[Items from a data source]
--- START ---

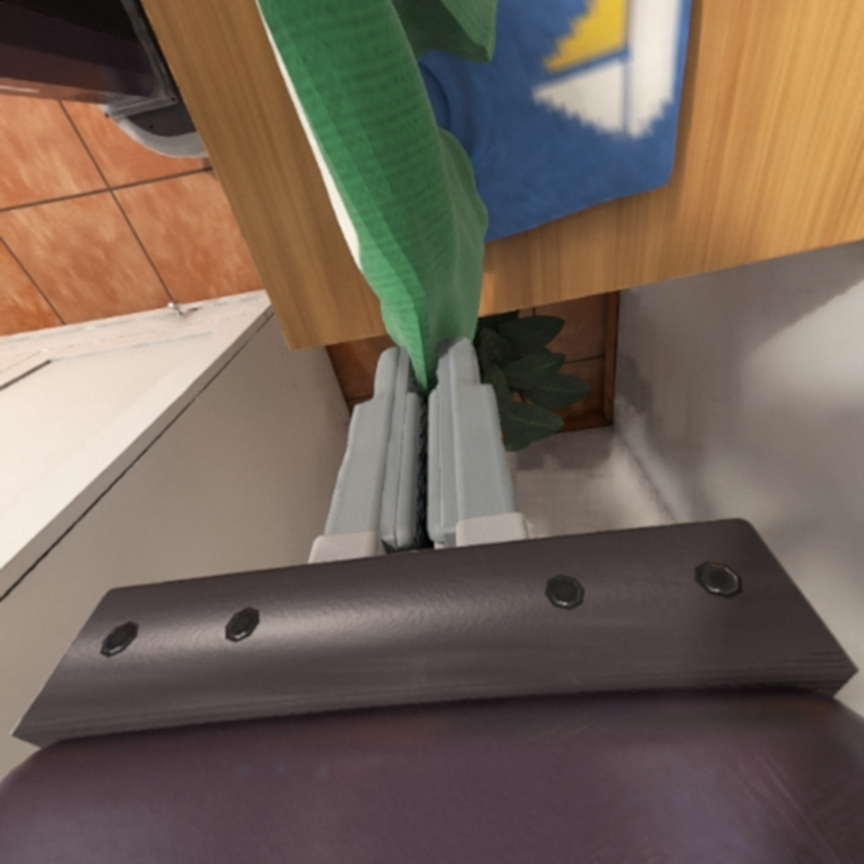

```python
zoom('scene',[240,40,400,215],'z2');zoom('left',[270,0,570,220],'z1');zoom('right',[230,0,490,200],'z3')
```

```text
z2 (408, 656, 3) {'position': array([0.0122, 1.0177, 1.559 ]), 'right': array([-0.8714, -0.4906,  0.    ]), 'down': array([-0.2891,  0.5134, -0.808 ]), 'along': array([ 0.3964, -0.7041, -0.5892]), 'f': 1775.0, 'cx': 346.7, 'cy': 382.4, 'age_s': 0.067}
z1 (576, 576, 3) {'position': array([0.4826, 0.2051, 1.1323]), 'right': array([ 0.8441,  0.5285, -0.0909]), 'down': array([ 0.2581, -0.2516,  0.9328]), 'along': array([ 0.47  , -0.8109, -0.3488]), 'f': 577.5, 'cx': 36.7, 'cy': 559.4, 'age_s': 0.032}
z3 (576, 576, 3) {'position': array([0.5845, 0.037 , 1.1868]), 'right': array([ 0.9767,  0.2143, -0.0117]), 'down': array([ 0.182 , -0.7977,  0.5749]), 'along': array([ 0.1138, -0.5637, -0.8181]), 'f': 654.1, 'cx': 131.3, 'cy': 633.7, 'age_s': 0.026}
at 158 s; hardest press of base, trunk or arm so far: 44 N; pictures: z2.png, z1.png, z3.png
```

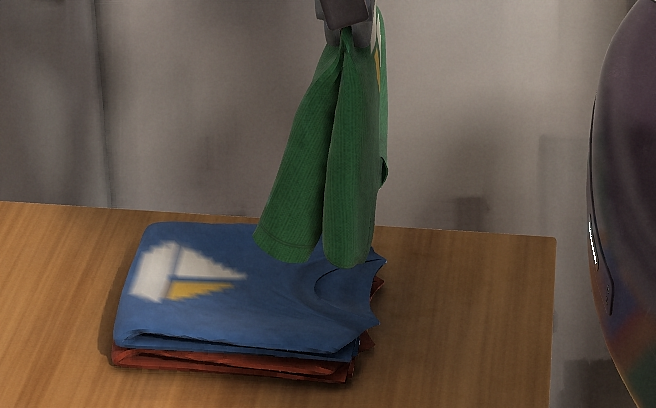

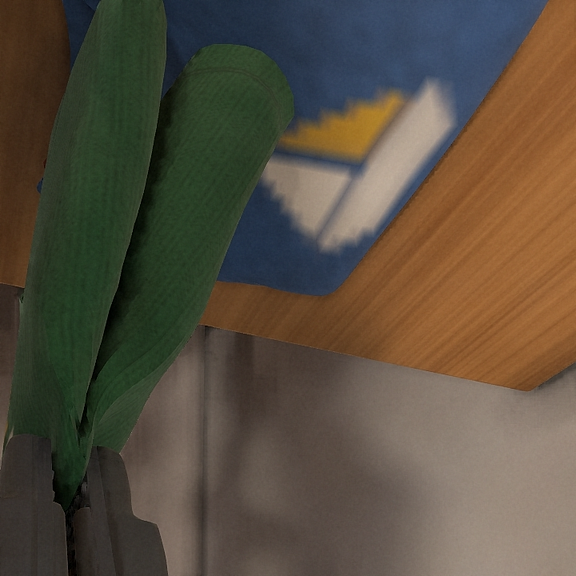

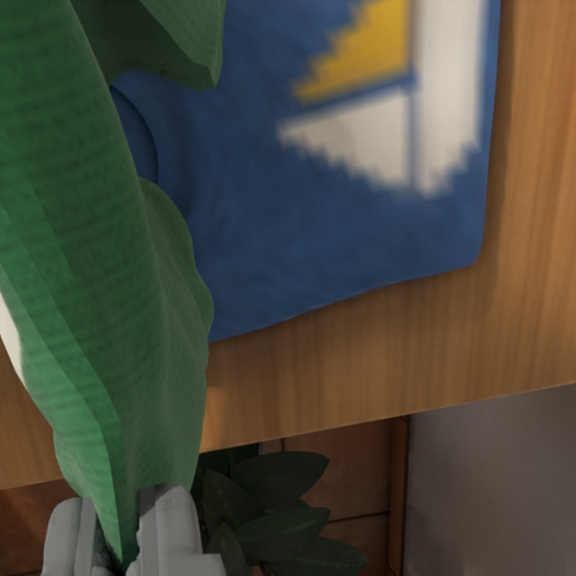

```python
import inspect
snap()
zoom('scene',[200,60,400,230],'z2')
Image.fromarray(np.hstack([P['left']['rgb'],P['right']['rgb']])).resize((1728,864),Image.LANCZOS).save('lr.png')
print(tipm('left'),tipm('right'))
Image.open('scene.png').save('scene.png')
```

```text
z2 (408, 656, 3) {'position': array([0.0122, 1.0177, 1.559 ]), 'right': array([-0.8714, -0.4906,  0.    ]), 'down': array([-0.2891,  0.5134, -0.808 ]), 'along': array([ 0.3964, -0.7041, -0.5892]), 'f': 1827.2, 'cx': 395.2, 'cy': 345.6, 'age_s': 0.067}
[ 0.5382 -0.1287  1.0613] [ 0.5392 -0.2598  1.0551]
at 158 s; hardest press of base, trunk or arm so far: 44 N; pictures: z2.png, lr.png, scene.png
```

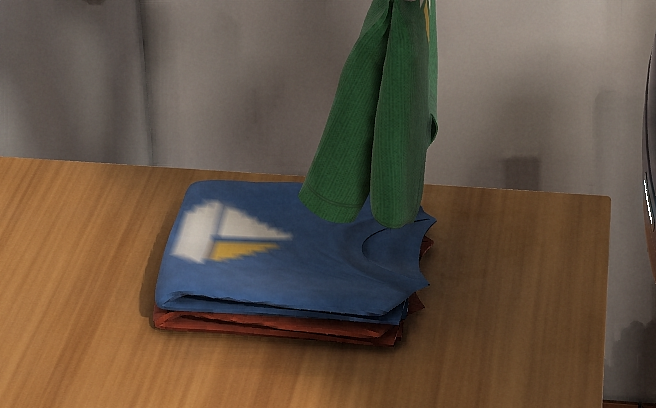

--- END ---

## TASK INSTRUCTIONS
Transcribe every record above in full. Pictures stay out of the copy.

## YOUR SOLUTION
```python
zoom('scene',[240,40,400,215],'z2');zoom('left',[270,0,570,220],'z1');zoom('right',[230,0,490,200],'z3')
```

```text
z2 (408, 656, 3) {'position': array([0.0122, 1.0177, 1.559 ]), 'right': array([-0.8714, -0.4906,  0.    ]), 'down': array([-0.2891,  0.5134, -0.808 ]), 'along': array([ 0.3964, -0.7041, -0.5892]), 'f': 1775.0, 'cx': 346.7, 'cy': 382.4, 'age_s': 0.067}
z1 (576, 576, 3) {'position': array([0.4826, 0.2051, 1.1323]), 'right': array([ 0.8441,  0.5285, -0.0909]), 'down': array([ 0.2581, -0.2516,  0.9328]), 'along': array([ 0.47  , -0.8109, -0.3488]), 'f': 577.5, 'cx': 36.7, 'cy': 559.4, 'age_s': 0.032}
z3 (576, 576, 3) {'position': array([0.5845, 0.037 , 1.1868]), 'right': array([ 0.9767,  0.2143, -0.0117]), 'down': array([ 0.182 , -0.7977,  0.5749]), 'along': array([ 0.1138, -0.5637, -0.8181]), 'f': 654.1, 'cx': 131.3, 'cy': 633.7, 'age_s': 0.026}
at 158 s; hardest press of base, trunk or arm so far: 44 N; pictures: z2.png, z1.png, z3.png
```




```python
import inspect
snap()
zoom('scene',[200,60,400,230],'z2')
Image.fromarray(np.hstack([P['left']['rgb'],P['right']['rgb']])).resize((1728,864),Image.LANCZOS).save('lr.png')
print(tipm('left'),tipm('right'))
Image.open('scene.png').save('scene.png')
```

```text
z2 (408, 656, 3) {'position': array([0.0122, 1.0177, 1.559 ]), 'right': array([-0.8714, -0.4906,  0.    ]), 'down': array([-0.2891,  0.5134, -0.808 ]), 'along': array([ 0.3964, -0.7041, -0.5892]), 'f': 1827.2, 'cx': 395.2, 'cy': 345.6, 'age_s': 0.067}
[ 0.5382 -0.1287  1.0613] [ 0.5392 -0.2598  1.0551]
at 158 s; hardest press of base, trunk or arm so far: 44 N; pictures: z2.png, lr.png, scene.png
```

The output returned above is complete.